If they're en route to their next destination, they'll spend the day sailing (the pair take it in three-hour shifts), and if they're moored, they'll head into the community to track down enough local produce and petrol to keep them going.
Then they begin their search for internet so they can upload their videos, which can take hours depending on how remote they are.
"It sounds quite nice, the idea of jumping on a boat and planning this trip, but it's been very, very stressful, it hasn't just been smooth sailing the whole time," Wyse says.
"We've been through a lot of challenges along the way."
In early 2020, the pair thought the dream was all over.
"Our funds were running low, our videos weren't making us any money, and we were actually planning to come back to Australia and work so Isabelle can experience Australia," Wyse says.
"But COVID happened, and Isabelle wasn't allowed in."
International border closures in March 2020 shuttered Australia to nearly everyone except Australian citizens and permanent residents.
Utilising the COVID-led government scheme which permitted people to dip into their superannuation balance, Wyse had enough money to fund only six more months at sea.

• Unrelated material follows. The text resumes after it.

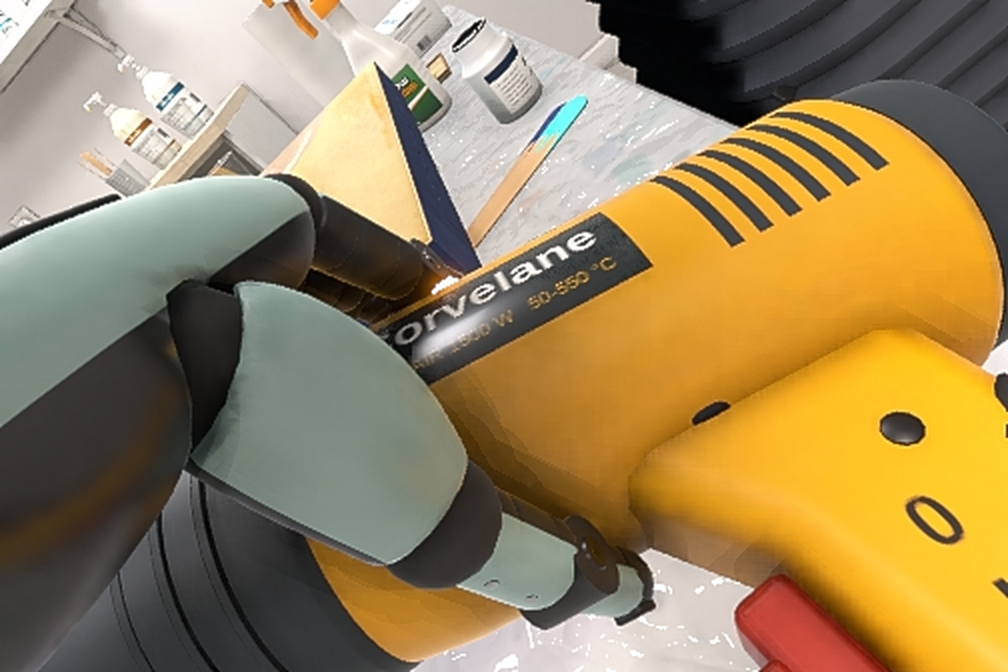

"Luckily our videos then started to pick up," he says.
These days the pair's hard work has paid dividends - their travel video blog, Sailing Merewether, is growing in popularity, with videos viewed as many as 2.5 million times.
The model is simple. Their weekly videos of their adventures begin with an ad. YouTube keeps a cut from the money from the ad, and the video platform gives a small cut to Nee and Wyse.
But the pair say the model is really sustainable because of their subscribers, who make up about 70% of their revenue.
Their content is free to watch, but about 35,000 paid subscribers - called Patrons - get access to special content.
"It's like a donation, but they get something in return - they get access to parts of our content that no one else gets access to," Wyse explains.
Plus, Wyse says, "if you're a fan of the videos and you want to support us more, you can jump onto the crowdfunding page and pledge a certain amount of money".
"It's allowed us to sail the world and maintain the boat, it's made us very self-sufficient," he says.
Aside from the dream-like tropical content they produce, seemingly made even more enviable by the current international travel ban, the pair is just plain likeable.
"Isabelle changed my whole perspective on life and gave me the motivation and teamwork I needed to start a journey that continues to this day," Wyse says.
And although they have been together for two years in July, Nee says it can sometimes feel like ten, "because we know each other so well".
Wyse agrees, saying "we have to work with each other's emotions," but continues that the proximity has helped them grow both as a couple and as people.
"With Isabelle and I, we are together 24/7... when we need our alone time, we take it, but most of the time we're happy to live on top of each other," Wyse says, and the pair laugh.
This stop is the first time Wyse and Nee have experienced a lockdown - for the most part, "we've been going surfing, and hiking, while everybody's been kind of locked up in their houses".
But Wyse, a keen surfer, is happy to wait out Tahiti's stay-home orders - world-famous break Teahupo'o awaits him just down the road.